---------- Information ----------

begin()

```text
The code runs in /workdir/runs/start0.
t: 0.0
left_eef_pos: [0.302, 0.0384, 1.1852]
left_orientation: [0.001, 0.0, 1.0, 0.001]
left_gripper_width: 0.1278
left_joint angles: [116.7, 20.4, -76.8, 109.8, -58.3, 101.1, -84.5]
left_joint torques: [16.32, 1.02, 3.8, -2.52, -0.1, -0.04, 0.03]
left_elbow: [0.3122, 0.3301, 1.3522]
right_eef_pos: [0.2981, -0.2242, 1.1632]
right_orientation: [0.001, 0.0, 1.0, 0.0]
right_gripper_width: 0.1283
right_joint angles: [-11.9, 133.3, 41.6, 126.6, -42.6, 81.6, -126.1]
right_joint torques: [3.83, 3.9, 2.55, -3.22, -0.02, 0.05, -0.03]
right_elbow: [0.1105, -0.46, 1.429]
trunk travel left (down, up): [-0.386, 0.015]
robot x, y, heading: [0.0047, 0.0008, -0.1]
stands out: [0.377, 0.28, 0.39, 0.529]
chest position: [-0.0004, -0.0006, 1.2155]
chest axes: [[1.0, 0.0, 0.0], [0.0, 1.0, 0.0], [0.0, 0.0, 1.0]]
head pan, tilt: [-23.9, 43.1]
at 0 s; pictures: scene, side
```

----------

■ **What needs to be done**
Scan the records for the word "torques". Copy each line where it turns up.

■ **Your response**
left_joint torques: [16.32, 1.02, 3.8, -2.52, -0.1, -0.04, 0.03]
right_joint torques: [3.83, 3.9, 2.55, -3.22, -0.02, 0.05, -0.03]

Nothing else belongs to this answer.